Abstract: Misperceptions of Peer Norms for Tobacco Use Are Widespread and Associated with Personal Use Among US Secondary School Students (Society for Prevention Research 26th Annual Meeting)

144 Misperceptions of Peer Norms for Tobacco Use Are Widespread and Associated with Personal Use Among US Secondary School Students

Schedule:
Wednesday, May 30, 2018
Concord (Hyatt Regency Washington, Washington, DC)
* noted as presenting author
Jessica M. Perkins, PhD, Assistant Professor, Vanderbilt University, Nashville, TN
H. Wesley Perkins, PhD, Professor, Hobart and William Smith Colleges, Geneva, NY
David W. Craig, PhD, Professor, Hobart and William Smith Colleges, Geneva, NY
Introduction Nicotine consumption initiation is most likely to occur between the ages of 11 and 17. Previous research has demonstrated the strong tendency of people to conform to social norms as they look to others to give guidance on expected attitudes and behaviors in various settings. Social norms within the school context may be an important determinant of tobacco use initiation and frequency as youth look to peers for social cues on what to believe and how to behave. Yet misperceptions about these social norms are likely to be widespread.
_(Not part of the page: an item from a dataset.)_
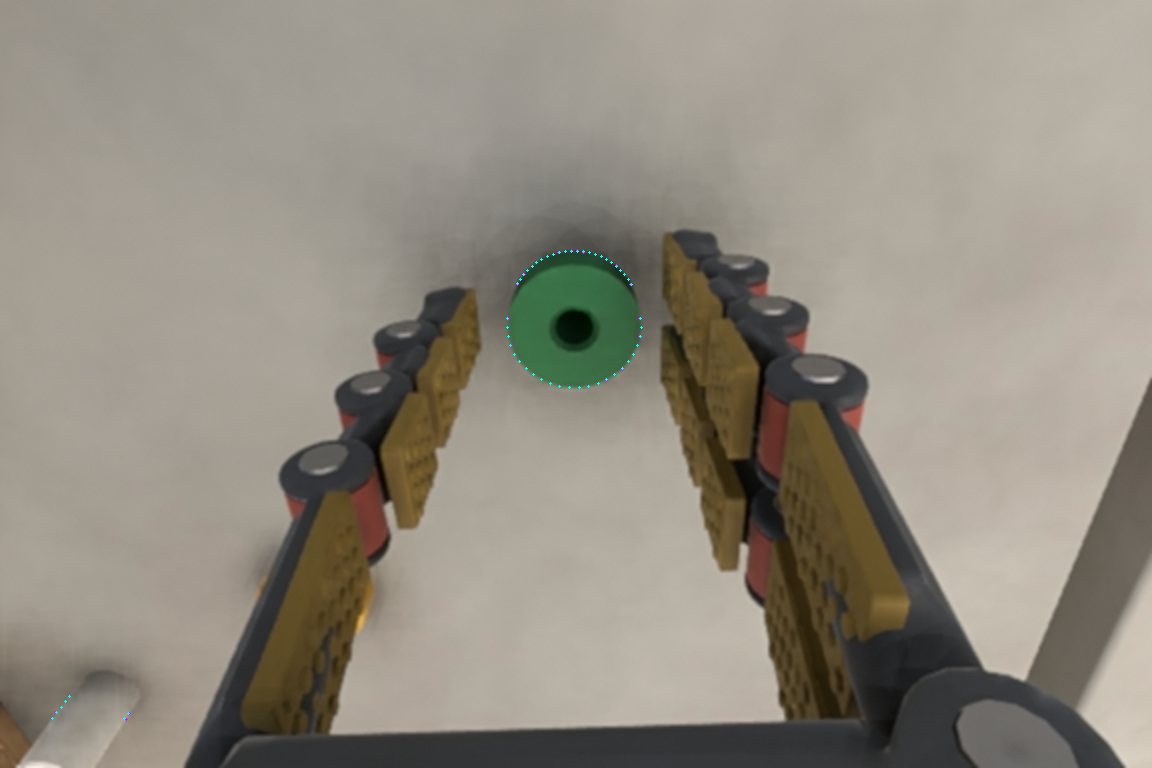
Methods Data were collected from 27,545 students in grades 6-12 across 63 schools in 11 U.S. states from 1999 to 2014 via anonymous online surveys. This study distinguishes between actual peer norms about tobacco use attitudes and behavior among youth (i.e. the attitudes and behaviors held and practiced by a majority of the peer group) and perceived peer norms about tobacco use attitudes and behavior among youth (i.e. what an individual believes to be the attitudes and behaviors held and practiced by a majority of people in that peer group). We also examine the associations of actual and perceived peer norms with personal attitude and personal use.
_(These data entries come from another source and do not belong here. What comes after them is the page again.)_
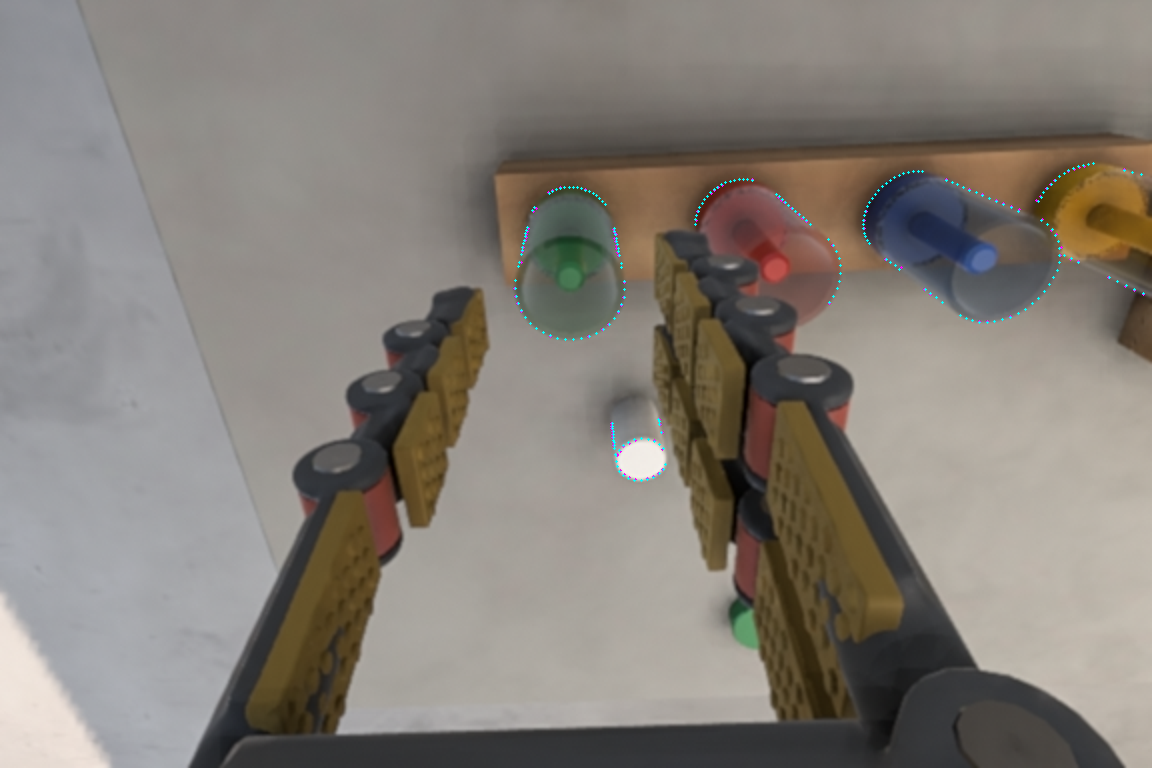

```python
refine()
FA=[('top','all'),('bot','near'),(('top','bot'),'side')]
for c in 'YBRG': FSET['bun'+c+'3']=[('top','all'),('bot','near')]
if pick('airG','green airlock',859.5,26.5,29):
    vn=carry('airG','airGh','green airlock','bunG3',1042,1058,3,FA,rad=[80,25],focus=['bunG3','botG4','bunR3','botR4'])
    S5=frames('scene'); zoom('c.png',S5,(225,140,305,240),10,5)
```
Results Believing that tobacco use is okay and actually using tobacco during the year were rarely normative in any grade level in any school. Dramatic misperceptions about these positive norms were found across a diversity of schools and students, however. Although 77% of students said tobacco use was never good, 64% of students believed that most others in their grade thought use was okay. Similarly, although 78% of students reported never using tobacco, 67% of students perceived that students in their grade most typically used tobacco monthly or more often. Misperceptions were pervasive across race, grade cohort size, school socio-economic status, and survey years, with greater prevalence of misperceptions and more extent of inaccuracy across increasing grade and age levels. Regression analyses showed that perception of the attitudinal norm was highly predictive of personal attitude about use. Further, misperceiving tobacco use as the norm among same-grade peers strongly predicted personal tobacco use even after adjusting for the actual same-grade prevalence of tobacco use, personal attitude about use, and several other factors.

Conclusions There is opportunity to reduce misperceptions of peer norms and highlight the healthy anti-tobacco attitudes and behaviors that actually exist among students. Taking a social norms approach to reducing misperceptions would presumably reduce tobacco use among youth who do use tobacco as well as encourage students who do not use tobacco to resist initiation of use and be more vocal about their own healthy attitudes and behaviors.